Find a man. That’s all he had to do. Quickly and quietly, without anyone noticing. For someone who had found fortunes and secrets in darker corners than this it should have been straightforward. But he had blundered through it, and his thoughts could gain no purchase on the chaos he had created. His shirt was cold and damp on his skin, with blood or rain he didn’t know; on his hands the blood had dried, and now he held them open on the table, the fingers separated so that no part of him would touch another.
And in the storm of his thoughts, one kept returning to torment him. They had taken his things. His phones, his wallet. And in the wallet was Luka’s address.
When Vekua opened the door she was carrying his briefcase, and his first instinctive thought was that she had again come to let him go.
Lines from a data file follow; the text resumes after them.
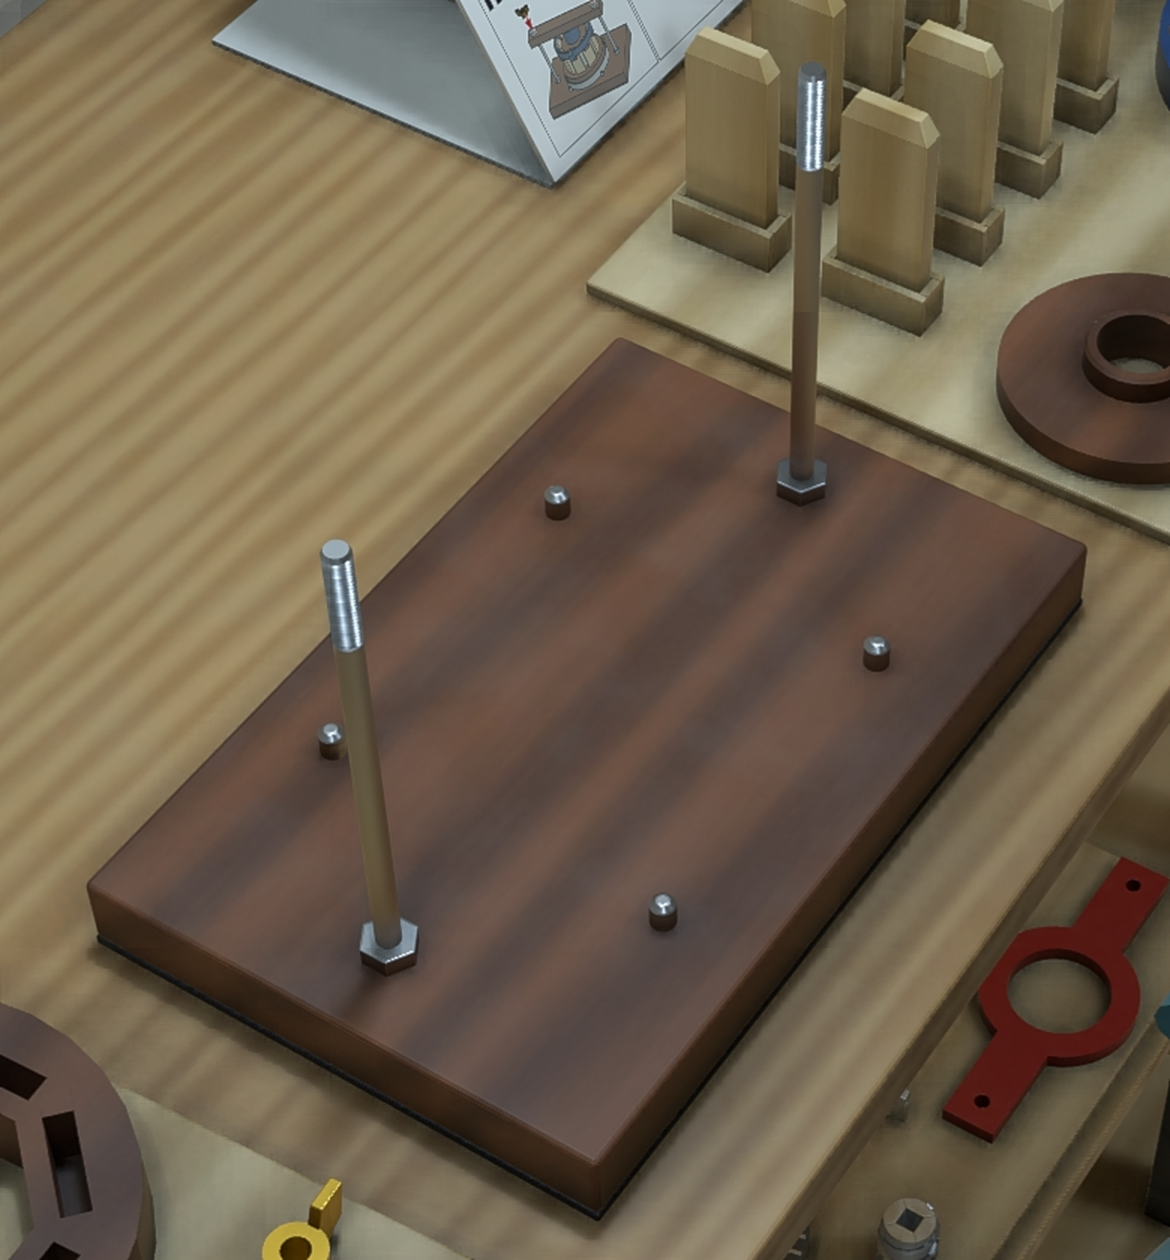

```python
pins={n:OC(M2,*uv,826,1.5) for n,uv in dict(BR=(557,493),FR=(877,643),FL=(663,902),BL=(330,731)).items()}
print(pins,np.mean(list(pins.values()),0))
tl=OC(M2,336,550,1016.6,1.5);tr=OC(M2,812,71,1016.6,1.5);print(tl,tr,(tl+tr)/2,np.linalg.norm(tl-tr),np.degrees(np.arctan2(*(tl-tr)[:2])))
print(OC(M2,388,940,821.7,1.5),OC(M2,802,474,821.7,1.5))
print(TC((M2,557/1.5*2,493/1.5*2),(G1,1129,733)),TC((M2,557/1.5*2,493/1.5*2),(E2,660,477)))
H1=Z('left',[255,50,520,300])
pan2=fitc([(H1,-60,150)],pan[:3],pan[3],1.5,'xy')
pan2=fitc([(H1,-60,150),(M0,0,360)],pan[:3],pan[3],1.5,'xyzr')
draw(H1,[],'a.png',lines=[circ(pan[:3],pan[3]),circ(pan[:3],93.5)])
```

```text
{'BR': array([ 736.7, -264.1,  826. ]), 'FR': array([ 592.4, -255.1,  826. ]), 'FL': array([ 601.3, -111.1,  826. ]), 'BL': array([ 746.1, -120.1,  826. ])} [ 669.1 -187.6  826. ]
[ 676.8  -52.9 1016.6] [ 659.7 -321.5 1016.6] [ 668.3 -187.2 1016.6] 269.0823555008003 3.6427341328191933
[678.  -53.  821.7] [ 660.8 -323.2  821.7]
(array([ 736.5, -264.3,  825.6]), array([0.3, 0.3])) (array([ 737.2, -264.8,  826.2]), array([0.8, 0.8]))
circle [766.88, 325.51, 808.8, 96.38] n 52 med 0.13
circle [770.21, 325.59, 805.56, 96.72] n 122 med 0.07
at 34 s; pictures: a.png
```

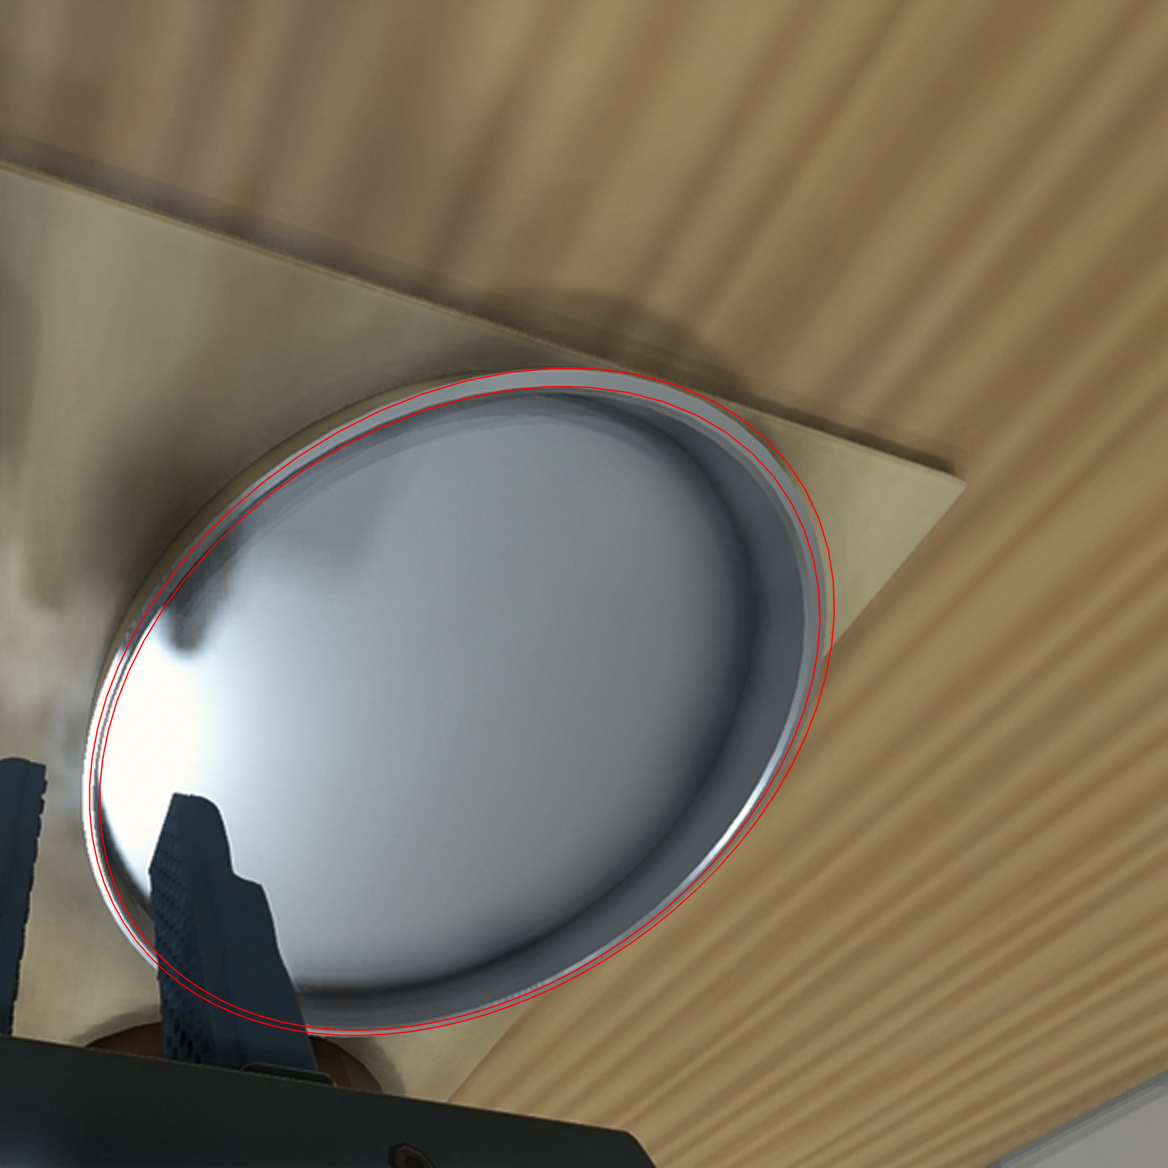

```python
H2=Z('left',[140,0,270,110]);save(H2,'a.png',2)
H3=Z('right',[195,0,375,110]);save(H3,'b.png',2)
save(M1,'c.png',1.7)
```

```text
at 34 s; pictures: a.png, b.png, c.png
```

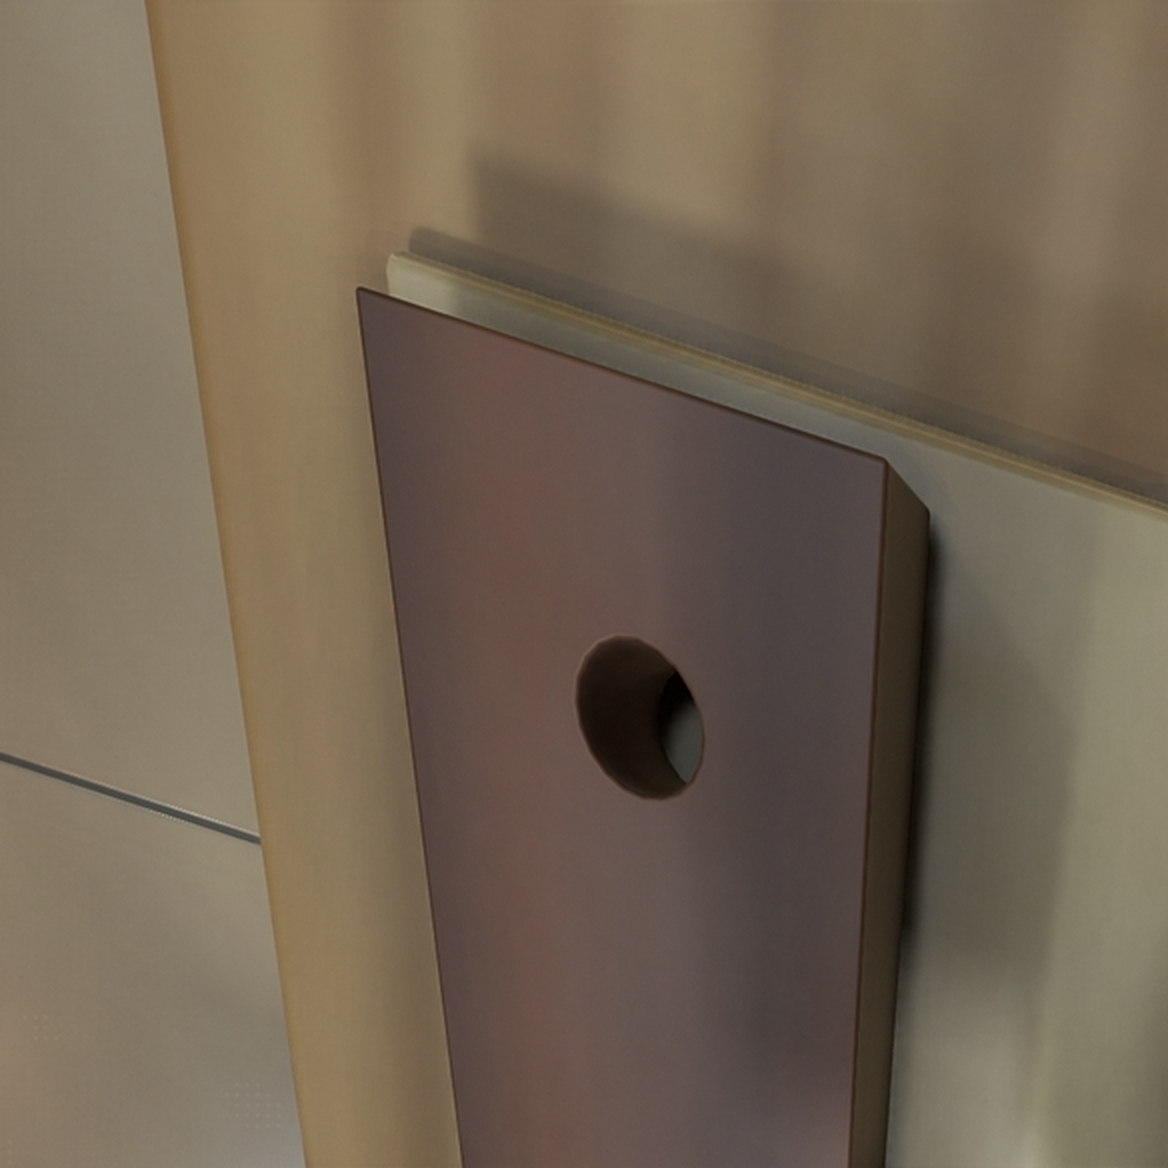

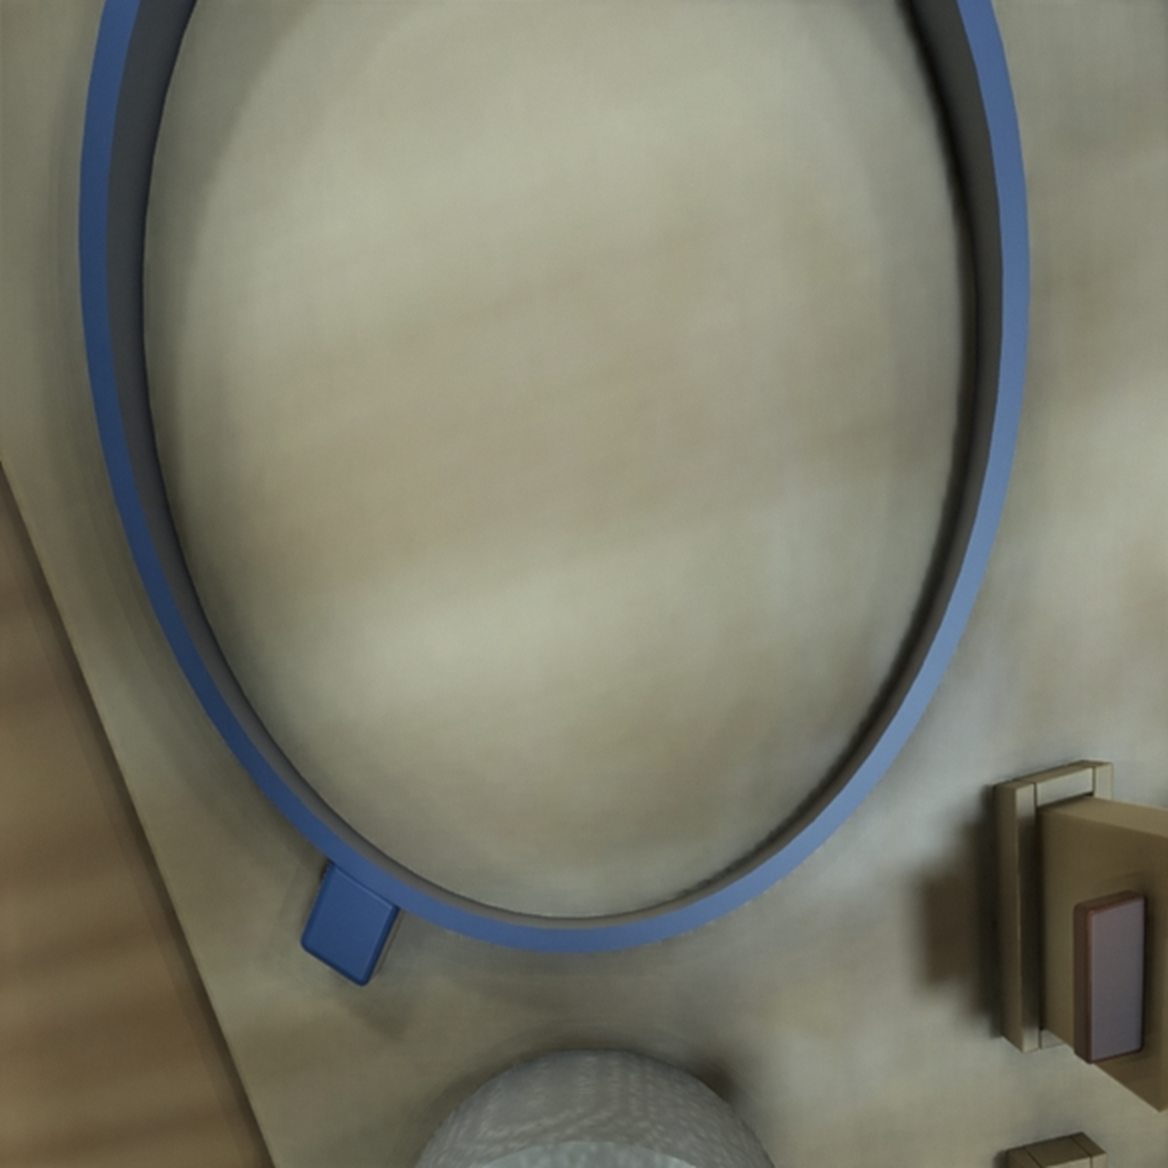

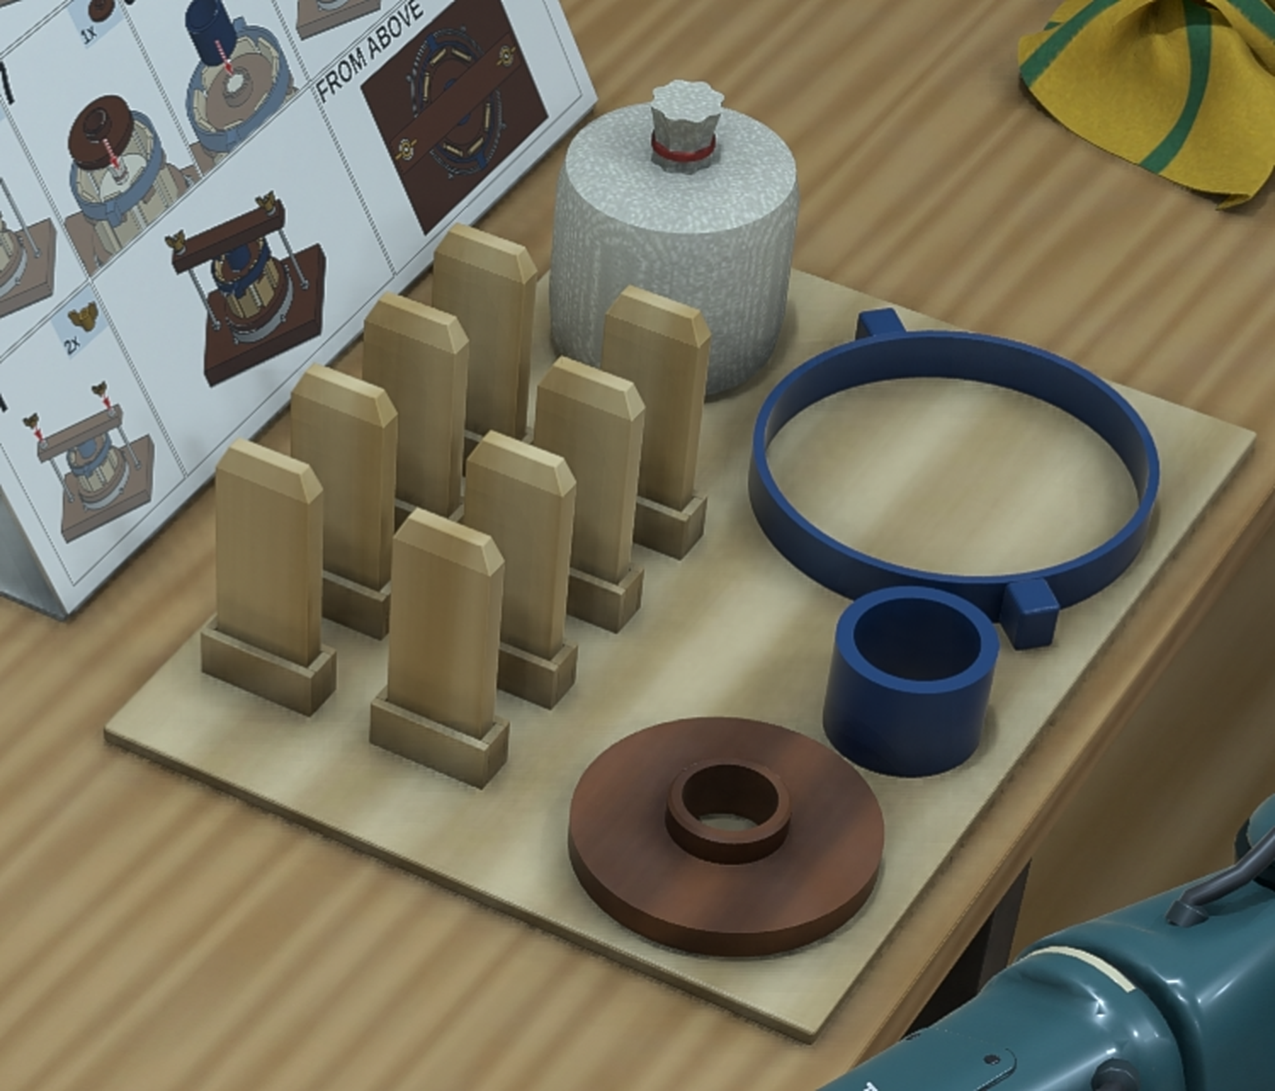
She dismissed the guard with a single wag of her finger and waited for him to close the door before speaking. Her eyes stayed on Hammer throughout.
“Your reputation is not accurate, Isaac.”
Hammer stared at the angular face, impossible to read, and felt only a deep impatience with the game.
“For once, just tell me what you fucking mean.”
“Your file says you are honest man. If you make a promise you keep it.”
“For fuck’s sake—just tell me.”
“You interfered. Now it is serious. I can’t help you.”
The disappointment in her face seemed constructed, an artifice. At her unknowability, Hammer felt rage well up in him.
“Now it’s serious. Now it is. Before, it was just a bomb and seventeen dead Georgians and a few riots. Now I’ve interfered, the whole fucking thing has tipped into chaos.”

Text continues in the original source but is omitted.